Thematic funds that existed for the entire five-year period ending June 30 enjoyed annualised returns of 7.3 per cent, but the typical investor received only 2.4 per cent a year as many bought in after the bulk of returns had been made.

The return gaps were far wider in exchange traded funds than in thematic mutual funds, the researchers found.

Matias Mottola, head of manager research at Morningstar, said the disappointing returns achieved by investors were a feature of the funds’ volatility and the fact that they were vulnerable to rapid changes in fashions.

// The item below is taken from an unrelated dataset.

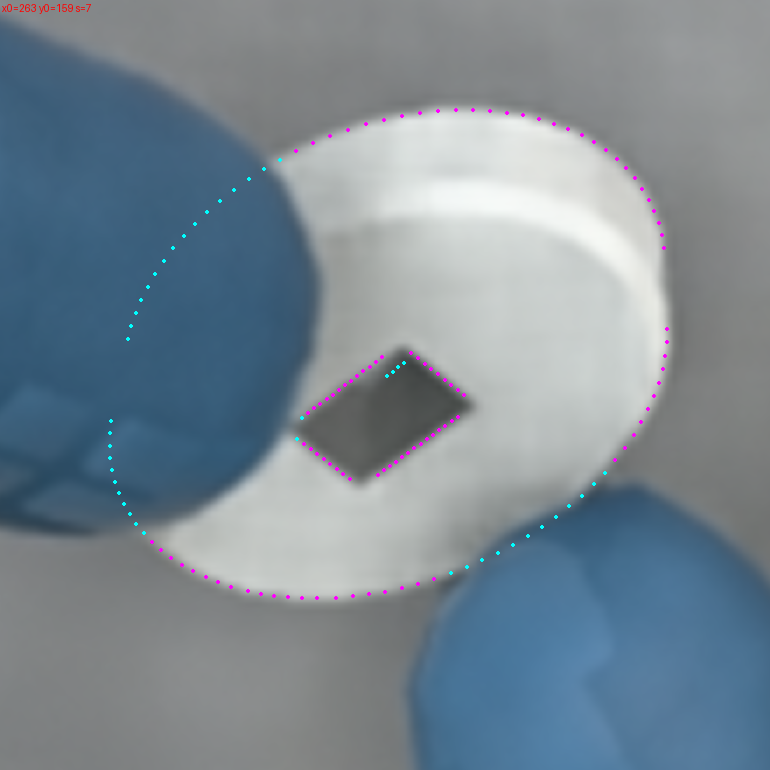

“Many of these funds have very strong returns as they rise from obscurity to being in the headlines and then investments start coming in,” said Mottola. “But partly because of the nature of these products, after they boom in popularity, the money goes elsewhere,” he said.

Bar chart of Annualised percentage returns five years to June 30 showing Investors miss out on thematic returns

The Morningstar research found the returns gap was widest for “energy transition” funds, with an “eye-watering” 11.9 percentage point gulf between the funds’ annualised returns over the five-year period (14 per cent) and what the average dollar invested in the funds gained over the same period (2.1 per cent a year).

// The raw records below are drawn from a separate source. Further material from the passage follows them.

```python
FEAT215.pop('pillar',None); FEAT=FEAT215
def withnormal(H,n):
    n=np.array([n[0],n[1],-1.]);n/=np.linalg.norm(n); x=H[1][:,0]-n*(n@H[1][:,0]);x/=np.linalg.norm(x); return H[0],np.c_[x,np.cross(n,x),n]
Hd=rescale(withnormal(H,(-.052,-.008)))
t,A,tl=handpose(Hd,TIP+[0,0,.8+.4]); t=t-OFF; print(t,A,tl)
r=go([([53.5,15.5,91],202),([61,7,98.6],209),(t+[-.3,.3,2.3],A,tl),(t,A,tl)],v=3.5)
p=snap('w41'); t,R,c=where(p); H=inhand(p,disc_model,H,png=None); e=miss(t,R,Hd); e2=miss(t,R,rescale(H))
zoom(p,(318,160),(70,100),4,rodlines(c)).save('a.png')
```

This was followed closely by future mobility funds and vehicles targeting multiple technologies — a Morningstar grouping that includes the Ark Innovation ETF (ARKK).

Laith Khalaf, head of investment analysis at AJ Bell, a UK retail brokerage platform, said investors should always be wary of trying to time the market.

“It’s incredibly easy to get carried away with sentiment and simply end up buying high and selling low,” Khalaf said.

“This applies to all areas of the market but thematic funds are probably at particular risk of encouraging this behaviour because they often operate in areas which are fashionable or newsworthy, such as ESG or technology.”

He recommended that investors interested in thematics try to adopt a long-term approach, “rather than buying and selling on herd instinct”.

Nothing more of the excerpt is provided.